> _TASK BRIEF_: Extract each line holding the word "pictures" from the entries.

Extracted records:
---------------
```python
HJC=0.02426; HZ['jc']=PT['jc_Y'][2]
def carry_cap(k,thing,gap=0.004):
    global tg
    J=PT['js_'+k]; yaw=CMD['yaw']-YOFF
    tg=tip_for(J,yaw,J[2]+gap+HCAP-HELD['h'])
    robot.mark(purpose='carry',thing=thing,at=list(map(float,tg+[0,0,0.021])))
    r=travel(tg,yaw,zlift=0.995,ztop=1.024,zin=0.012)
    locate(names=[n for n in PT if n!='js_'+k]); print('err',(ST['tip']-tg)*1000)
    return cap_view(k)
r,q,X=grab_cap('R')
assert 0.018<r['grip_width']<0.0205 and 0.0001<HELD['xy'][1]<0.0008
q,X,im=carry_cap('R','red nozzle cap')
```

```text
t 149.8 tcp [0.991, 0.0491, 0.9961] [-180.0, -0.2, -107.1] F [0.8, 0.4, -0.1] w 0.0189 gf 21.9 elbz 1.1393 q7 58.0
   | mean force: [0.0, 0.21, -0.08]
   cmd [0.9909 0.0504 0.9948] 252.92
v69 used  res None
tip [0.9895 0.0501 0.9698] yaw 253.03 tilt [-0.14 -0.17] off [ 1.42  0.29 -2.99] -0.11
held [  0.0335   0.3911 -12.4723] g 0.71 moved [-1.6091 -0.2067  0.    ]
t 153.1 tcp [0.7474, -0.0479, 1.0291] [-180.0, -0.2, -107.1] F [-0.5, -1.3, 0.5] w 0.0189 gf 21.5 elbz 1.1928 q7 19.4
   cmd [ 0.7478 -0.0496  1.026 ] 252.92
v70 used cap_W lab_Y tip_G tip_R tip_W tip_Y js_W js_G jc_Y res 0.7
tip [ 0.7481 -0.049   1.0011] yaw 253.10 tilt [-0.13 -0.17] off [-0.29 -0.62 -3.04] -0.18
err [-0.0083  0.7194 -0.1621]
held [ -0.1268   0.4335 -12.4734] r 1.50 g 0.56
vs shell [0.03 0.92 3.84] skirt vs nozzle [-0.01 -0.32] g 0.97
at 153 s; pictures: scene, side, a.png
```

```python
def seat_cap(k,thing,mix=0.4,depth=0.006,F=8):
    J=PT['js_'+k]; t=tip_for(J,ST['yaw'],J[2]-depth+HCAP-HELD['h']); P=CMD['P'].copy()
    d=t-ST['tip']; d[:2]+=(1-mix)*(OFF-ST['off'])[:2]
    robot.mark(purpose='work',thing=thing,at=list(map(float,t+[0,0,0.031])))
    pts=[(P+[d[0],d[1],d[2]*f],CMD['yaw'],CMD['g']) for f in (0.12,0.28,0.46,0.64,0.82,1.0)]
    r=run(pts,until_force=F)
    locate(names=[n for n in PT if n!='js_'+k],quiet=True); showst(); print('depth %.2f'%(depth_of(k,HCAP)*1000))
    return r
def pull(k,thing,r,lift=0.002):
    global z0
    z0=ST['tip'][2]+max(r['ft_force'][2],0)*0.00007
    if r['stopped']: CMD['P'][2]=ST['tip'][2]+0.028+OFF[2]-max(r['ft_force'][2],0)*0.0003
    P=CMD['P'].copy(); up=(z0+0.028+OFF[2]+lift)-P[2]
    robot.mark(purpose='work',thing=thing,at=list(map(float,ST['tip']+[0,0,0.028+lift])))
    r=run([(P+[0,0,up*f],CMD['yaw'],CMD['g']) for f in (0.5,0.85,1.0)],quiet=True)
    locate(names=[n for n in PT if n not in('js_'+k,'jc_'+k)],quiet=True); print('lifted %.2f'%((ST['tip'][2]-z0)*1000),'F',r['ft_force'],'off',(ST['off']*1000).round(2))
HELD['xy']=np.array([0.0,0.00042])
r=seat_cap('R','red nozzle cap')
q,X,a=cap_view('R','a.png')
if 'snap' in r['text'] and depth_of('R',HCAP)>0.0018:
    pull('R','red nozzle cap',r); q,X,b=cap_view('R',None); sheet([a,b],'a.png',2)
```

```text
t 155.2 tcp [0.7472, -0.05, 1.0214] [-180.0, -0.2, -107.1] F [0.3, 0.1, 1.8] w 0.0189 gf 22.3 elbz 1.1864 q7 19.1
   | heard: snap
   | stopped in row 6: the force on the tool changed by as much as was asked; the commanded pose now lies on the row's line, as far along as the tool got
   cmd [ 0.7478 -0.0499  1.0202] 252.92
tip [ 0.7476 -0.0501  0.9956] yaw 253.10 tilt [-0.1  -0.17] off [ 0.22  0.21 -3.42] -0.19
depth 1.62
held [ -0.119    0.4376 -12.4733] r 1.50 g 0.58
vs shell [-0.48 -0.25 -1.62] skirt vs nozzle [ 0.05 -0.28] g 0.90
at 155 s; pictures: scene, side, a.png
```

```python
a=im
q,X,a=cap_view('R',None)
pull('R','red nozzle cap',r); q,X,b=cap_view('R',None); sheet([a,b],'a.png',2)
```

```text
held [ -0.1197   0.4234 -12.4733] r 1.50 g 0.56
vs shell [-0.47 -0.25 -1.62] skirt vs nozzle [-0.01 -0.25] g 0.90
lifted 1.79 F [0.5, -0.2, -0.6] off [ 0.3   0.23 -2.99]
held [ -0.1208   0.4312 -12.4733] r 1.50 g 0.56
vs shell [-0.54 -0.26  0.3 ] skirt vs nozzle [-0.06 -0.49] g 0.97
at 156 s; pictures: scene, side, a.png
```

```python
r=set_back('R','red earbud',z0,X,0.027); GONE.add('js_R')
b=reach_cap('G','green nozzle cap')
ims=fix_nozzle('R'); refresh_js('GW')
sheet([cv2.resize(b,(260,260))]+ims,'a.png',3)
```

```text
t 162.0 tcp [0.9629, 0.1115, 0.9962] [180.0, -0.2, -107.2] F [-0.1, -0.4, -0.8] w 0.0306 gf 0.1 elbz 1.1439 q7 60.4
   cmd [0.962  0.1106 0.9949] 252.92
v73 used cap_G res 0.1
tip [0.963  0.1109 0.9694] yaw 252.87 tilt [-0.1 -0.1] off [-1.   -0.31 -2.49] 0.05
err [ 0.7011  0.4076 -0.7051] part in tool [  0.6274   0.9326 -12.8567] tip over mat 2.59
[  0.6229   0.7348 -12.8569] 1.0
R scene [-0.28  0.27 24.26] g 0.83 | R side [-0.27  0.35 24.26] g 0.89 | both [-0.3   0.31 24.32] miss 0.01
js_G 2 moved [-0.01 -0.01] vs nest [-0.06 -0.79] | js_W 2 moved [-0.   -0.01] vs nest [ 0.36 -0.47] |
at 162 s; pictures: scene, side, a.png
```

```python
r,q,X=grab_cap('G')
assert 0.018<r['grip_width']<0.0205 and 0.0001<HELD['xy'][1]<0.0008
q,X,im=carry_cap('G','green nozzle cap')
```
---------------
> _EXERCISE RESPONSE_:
at 153 s; pictures: scene, side, a.png
at 155 s; pictures: scene, side, a.png
at 156 s; pictures: scene, side, a.png
at 162 s; pictures: scene, side, a.png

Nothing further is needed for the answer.